Road To Referendum by Macwhirter Iain

Road To Referendum by Macwhirter Iain

Author:Macwhirter, Iain
Language: eng
Format: epub
Publisher: Cargo Publishing (UK) Ltd
Published: 2013-06-02T00:00:00+00:00


WHERE DID MY JOB GO?

While Scottish Nationalism became a joke, the continuing industrial closures were anything but. The Singer Sewing Machine factory at Clydebank closed in June 1980. This brought an end to a century of sewing machine production in a plant which at its height had employed 16,000 people. In the same year, the Corpach Pulp Mill closed in Loch Linnhe. Half a century of tyre production at Dunlop’s plant at Inchinnan ended with closure in 1981 with the loss of 2,000 jobs. Then it was 1,500 at Massey Ferguson at Kilmarnock; 13,000 at Coats Patons; 9,000 jobs disappeared at Peugeot Talbot car plant at Linwood. Burroughs Computers, Hoover, British Leyland all followed. It was as if a decision had been taken to wipe industrial Scotland off the map. Scottish Tory grandees like the Scottish Secretary, George Younger, did their best in Cabinet to protect Scotland from the worst of Thatcher’s economic policies, and repeatedly saved the Ravenscraig steel plant in Motherwell, which had become an industrial totem in Scotland. But the economic scorched-earth policies continued.

I had somehow been kept on at the BBC despite my indifferent performance in the Referendum Unit, and moved on to presenting half-hour television documentaries for the Current Account series. In the early 1980s, these programmes charted the end of Scotland as a manufacturing nation. This was one of the most traumatic periods in Scotland’s history, an industrial revolution in reverse, the effects of which are still being felt today, not least in the appalling health statistics of west central Scotland. If the 1960s saw the end of the British Empire and the Kirk, the 1980s drew a line under Scotland’s industrial history. It was as if the supports of the Union were being kicked away one by one.

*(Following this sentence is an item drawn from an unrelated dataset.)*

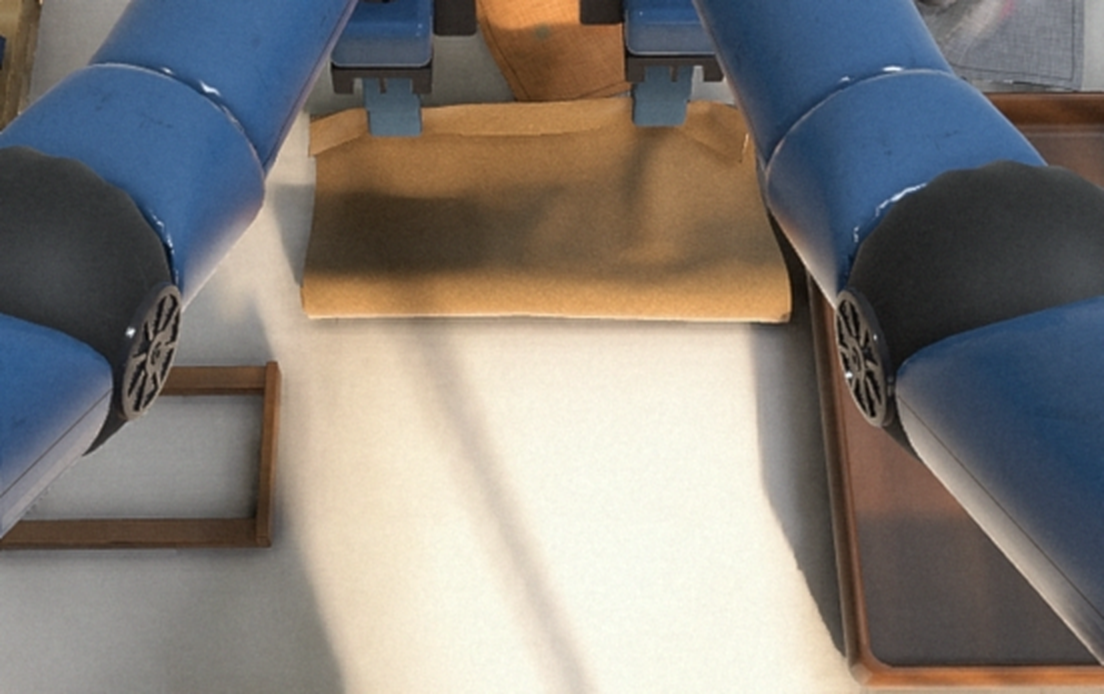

In some respects the recessions of the early 1980s were more devastating to the communities affected than war, which at least had the consolation of solidarity in the face of a common enemy. Between 1979 and 1981 alone, 11% of Scottish manufacturing jobs disappeared. Scottish manufacturing lost 31% of its capacity by 1987 as a result of the Thatcher industrial recessions, and much of what was left was sold off to foreign buyers. The Scottish economy recovered marginally in the 1990s thanks to the influx of electronics companies, attracted by government incentives and access to the EU. By 1993, Scotland was producing 10% of the world’s PCs. But critics warned that this was transitory investment, a “branch plant syndrome”.

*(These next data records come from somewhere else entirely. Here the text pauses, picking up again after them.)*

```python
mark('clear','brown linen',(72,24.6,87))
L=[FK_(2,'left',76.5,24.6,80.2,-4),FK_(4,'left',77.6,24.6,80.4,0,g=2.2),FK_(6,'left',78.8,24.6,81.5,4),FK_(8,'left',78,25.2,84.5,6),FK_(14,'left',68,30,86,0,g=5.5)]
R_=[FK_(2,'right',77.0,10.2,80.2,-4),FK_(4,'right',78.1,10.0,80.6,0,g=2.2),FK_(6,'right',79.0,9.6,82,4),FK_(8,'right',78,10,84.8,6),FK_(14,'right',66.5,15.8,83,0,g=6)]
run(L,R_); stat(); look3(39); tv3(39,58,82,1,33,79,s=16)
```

Hugh Aitken, the chief executive of the Scottish operation of computer company Sun Microsystems, famously described Silicon Glen as a “screw-driver shop”, providing essentially blue-collar jobs. Since 1997, Scottish manufacturing industry has lost 100,000 jobs, replaced by low-paid service occupations and public sector employment. Of the 200,000 jobs created in Scotland between 1995 and 2008, 85% were in three sectors: health and social work; education and administration; and defence and social security.67 Between 1951 and 2001, Scotland lost 70% of its manufacturing employment, most of it in the 1980s.